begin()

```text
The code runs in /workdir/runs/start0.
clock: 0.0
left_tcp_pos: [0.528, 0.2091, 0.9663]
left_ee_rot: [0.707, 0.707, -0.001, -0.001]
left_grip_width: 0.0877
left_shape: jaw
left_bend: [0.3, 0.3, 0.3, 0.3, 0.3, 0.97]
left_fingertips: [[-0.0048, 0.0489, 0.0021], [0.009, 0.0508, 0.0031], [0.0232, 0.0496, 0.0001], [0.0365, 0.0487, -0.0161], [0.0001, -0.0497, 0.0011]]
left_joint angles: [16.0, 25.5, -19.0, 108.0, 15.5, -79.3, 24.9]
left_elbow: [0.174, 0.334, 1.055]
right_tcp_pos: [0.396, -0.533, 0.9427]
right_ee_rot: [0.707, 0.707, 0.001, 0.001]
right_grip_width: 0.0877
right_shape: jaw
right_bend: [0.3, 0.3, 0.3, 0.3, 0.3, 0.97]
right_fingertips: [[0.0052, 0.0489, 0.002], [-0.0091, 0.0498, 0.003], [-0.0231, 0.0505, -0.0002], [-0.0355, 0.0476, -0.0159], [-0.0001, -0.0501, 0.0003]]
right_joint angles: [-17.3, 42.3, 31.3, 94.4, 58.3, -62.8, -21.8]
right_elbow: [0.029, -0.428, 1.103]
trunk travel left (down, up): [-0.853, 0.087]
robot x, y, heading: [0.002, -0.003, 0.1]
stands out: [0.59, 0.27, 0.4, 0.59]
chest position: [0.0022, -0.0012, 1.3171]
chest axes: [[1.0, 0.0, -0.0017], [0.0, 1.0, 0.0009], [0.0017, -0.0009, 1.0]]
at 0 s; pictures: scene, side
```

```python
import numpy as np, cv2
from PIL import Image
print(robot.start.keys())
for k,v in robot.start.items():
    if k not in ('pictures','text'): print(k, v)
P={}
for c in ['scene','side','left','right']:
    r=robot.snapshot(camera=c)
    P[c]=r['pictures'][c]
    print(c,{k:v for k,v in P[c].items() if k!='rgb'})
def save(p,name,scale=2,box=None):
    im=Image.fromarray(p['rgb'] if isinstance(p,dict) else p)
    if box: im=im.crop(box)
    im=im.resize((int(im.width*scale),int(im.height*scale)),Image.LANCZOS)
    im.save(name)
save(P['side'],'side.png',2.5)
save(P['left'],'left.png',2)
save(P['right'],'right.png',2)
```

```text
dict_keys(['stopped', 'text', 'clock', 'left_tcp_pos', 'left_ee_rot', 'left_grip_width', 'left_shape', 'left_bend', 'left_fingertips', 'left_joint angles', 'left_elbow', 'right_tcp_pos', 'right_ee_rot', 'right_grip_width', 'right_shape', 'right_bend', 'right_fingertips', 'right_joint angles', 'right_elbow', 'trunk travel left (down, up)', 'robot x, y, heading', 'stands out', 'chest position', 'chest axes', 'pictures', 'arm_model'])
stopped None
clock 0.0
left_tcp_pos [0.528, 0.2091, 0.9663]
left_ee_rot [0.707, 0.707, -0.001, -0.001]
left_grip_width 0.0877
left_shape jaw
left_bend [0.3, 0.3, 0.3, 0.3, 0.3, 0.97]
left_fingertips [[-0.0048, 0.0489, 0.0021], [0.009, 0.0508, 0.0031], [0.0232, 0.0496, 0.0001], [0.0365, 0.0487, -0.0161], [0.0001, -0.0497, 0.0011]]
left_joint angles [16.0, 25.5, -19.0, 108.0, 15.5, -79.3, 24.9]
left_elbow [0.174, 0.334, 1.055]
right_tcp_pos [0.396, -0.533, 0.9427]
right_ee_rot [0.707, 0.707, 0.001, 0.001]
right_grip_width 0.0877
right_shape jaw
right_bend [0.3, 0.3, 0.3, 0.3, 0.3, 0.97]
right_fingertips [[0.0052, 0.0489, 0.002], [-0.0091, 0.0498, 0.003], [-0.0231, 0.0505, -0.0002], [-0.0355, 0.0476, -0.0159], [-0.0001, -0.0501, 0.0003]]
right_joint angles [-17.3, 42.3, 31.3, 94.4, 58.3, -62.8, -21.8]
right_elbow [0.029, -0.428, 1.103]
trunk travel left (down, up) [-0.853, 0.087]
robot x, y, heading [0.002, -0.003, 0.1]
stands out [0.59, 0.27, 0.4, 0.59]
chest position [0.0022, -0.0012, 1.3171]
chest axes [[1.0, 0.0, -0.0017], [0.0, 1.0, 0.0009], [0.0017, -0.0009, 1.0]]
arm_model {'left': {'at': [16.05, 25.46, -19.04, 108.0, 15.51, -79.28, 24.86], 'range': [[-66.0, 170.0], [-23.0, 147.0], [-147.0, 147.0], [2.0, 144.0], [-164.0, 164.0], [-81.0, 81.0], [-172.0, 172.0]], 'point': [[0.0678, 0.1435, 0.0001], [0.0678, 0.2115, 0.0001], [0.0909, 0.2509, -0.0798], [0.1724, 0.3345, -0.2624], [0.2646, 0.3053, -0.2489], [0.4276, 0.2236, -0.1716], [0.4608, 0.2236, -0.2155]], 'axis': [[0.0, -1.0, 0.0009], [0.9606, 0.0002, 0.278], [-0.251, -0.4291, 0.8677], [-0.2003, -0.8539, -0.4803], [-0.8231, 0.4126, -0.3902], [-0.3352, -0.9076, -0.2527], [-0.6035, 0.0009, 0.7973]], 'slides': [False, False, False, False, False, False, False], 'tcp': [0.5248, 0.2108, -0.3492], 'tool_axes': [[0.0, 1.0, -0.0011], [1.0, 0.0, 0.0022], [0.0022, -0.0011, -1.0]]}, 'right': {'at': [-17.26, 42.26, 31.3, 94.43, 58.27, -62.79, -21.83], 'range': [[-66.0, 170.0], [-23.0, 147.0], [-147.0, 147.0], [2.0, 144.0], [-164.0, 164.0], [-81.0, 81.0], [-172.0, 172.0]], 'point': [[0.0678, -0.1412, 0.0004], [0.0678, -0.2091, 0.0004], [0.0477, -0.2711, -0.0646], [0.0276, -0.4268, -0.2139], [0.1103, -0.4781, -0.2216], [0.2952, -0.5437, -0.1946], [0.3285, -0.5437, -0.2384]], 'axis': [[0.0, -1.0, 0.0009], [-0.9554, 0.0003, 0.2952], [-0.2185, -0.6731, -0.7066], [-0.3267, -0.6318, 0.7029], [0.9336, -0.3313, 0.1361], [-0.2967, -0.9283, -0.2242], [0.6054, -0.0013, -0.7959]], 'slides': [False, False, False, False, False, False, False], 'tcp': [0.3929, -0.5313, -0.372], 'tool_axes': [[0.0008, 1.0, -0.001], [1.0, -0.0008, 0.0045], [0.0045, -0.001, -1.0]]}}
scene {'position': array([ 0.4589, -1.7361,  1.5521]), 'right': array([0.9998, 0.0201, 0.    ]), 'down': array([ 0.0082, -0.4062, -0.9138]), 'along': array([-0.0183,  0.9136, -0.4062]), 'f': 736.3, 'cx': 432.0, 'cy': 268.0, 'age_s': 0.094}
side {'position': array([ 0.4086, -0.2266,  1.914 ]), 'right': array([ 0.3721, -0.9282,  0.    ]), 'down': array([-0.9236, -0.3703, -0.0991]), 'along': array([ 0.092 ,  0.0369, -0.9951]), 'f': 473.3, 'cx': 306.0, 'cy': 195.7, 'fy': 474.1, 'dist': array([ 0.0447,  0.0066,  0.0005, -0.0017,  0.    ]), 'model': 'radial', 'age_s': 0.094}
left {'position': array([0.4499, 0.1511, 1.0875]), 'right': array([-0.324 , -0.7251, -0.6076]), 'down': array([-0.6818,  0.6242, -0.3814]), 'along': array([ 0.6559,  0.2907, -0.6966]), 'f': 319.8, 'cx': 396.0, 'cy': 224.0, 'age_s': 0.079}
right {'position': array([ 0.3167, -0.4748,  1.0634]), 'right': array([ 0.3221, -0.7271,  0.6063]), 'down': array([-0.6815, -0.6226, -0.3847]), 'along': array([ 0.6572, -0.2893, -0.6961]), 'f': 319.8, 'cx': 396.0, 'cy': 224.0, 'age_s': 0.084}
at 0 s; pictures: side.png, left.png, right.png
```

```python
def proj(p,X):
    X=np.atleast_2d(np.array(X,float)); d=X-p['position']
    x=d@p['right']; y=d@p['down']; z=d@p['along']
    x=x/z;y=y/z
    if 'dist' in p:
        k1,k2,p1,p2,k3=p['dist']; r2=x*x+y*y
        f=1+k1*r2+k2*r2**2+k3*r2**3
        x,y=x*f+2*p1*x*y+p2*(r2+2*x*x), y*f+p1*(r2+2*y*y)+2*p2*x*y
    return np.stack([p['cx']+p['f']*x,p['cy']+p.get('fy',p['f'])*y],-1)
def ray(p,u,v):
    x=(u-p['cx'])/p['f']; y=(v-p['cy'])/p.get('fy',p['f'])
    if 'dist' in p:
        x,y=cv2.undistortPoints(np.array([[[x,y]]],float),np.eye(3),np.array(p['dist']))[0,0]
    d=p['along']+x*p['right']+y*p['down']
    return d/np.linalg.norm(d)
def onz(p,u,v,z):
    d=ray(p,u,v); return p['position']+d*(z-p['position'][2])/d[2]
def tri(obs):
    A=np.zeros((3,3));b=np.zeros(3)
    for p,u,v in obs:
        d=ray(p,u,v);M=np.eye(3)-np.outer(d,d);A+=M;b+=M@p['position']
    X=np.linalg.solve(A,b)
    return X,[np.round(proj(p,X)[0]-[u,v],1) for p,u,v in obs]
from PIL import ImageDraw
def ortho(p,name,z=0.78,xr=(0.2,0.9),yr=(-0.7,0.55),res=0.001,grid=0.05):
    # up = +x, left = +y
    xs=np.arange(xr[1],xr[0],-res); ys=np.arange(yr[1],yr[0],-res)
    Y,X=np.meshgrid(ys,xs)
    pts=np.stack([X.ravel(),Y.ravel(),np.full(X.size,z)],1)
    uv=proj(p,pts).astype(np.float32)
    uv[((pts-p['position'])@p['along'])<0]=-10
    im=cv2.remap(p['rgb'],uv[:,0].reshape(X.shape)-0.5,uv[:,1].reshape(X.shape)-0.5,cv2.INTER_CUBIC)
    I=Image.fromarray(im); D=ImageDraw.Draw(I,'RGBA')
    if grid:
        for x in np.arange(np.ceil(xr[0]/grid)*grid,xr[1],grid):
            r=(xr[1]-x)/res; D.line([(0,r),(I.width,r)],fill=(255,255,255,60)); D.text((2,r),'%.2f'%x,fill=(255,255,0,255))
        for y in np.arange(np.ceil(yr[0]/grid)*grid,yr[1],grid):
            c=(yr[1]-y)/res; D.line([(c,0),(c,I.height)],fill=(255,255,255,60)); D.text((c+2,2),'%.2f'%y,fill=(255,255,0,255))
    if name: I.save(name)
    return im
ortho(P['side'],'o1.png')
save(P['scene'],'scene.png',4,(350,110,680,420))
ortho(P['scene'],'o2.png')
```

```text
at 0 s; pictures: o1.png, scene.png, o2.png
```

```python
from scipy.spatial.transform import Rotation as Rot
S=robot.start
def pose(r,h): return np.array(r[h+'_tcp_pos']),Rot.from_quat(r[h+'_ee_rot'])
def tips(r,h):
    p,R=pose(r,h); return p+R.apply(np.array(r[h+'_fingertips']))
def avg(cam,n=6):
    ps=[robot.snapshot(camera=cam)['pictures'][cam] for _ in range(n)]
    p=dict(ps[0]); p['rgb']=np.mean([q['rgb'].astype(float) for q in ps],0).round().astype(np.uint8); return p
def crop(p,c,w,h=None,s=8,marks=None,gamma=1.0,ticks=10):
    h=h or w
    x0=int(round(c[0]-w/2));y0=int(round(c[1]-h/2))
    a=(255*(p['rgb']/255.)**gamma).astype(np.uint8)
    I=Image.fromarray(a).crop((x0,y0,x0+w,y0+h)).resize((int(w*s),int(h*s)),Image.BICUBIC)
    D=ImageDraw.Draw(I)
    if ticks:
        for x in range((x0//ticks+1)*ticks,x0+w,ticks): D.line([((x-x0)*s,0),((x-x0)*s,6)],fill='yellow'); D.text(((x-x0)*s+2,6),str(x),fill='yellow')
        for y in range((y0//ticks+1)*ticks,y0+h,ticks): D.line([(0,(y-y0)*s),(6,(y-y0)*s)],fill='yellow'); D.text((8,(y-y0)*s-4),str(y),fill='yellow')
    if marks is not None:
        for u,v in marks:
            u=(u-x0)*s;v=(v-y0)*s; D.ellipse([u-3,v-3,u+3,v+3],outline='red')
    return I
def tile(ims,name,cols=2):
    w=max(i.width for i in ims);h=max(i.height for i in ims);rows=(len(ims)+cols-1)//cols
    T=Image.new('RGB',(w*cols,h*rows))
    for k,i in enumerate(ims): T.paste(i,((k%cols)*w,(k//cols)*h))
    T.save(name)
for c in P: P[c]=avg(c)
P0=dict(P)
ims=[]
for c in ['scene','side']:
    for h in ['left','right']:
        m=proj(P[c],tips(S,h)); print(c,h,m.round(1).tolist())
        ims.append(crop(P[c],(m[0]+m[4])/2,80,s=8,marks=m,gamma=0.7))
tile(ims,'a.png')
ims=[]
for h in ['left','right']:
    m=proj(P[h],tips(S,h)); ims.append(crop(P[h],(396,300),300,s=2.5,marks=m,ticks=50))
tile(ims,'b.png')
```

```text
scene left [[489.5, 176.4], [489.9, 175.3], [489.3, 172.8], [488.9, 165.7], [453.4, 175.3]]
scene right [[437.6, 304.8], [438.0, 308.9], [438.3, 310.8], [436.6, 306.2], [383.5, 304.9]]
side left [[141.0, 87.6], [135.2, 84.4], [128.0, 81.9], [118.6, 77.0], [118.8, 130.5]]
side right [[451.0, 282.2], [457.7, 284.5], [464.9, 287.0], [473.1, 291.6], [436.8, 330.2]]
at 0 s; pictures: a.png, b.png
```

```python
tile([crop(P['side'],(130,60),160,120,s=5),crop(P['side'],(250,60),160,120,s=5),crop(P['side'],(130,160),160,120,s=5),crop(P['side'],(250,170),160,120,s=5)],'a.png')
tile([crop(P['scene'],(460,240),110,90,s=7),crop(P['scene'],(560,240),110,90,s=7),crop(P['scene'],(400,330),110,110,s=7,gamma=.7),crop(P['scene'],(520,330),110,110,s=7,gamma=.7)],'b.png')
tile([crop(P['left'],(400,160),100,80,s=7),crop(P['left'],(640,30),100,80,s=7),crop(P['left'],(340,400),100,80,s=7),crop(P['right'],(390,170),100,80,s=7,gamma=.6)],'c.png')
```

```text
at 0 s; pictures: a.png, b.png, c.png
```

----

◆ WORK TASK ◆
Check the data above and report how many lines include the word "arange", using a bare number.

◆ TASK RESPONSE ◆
3